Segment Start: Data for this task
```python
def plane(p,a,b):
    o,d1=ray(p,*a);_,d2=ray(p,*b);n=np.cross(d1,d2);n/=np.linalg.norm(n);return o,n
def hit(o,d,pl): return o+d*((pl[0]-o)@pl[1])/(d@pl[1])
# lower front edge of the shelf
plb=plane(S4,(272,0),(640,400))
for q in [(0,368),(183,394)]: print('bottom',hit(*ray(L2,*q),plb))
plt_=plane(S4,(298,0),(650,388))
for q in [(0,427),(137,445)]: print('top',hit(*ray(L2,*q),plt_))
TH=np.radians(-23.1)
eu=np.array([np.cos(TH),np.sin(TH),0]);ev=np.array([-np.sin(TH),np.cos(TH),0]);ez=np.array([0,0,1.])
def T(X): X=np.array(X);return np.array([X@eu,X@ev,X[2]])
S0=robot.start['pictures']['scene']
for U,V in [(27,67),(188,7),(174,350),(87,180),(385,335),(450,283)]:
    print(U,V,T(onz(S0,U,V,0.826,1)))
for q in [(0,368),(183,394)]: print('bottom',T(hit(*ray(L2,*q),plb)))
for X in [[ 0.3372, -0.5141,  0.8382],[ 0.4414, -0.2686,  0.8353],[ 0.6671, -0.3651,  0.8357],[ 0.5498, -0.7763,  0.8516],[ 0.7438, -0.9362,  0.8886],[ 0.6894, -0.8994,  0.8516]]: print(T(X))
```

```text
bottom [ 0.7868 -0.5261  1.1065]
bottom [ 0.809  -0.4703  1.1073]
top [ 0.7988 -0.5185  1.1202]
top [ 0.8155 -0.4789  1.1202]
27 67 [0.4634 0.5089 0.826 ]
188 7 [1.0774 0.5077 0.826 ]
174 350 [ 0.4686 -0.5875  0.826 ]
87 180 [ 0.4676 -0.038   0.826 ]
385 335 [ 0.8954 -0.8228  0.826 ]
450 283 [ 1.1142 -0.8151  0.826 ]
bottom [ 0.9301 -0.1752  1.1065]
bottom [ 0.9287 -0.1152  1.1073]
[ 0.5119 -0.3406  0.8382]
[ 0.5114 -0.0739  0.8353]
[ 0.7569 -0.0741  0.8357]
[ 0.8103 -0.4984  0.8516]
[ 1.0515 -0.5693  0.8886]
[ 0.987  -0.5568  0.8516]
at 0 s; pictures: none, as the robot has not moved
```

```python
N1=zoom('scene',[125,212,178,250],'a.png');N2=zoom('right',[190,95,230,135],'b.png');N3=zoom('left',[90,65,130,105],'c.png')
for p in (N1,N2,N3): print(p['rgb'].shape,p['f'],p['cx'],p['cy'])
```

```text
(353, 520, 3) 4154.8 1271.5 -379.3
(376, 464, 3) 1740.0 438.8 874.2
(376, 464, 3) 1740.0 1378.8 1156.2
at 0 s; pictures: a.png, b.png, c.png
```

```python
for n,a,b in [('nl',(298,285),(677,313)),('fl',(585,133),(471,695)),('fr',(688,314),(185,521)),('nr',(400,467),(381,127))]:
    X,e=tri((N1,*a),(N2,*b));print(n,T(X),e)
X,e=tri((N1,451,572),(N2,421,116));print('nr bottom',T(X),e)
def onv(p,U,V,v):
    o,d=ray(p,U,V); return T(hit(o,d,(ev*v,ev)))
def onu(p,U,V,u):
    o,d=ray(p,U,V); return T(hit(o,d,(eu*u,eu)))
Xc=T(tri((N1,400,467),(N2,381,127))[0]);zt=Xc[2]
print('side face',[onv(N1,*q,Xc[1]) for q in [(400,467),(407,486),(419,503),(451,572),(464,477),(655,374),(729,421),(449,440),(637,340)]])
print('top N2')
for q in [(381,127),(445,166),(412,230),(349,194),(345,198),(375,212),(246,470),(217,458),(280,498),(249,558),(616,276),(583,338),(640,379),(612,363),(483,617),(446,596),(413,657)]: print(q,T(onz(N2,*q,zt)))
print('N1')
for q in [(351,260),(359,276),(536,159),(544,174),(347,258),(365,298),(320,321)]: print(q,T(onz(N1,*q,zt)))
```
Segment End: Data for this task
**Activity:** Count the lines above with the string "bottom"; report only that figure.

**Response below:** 7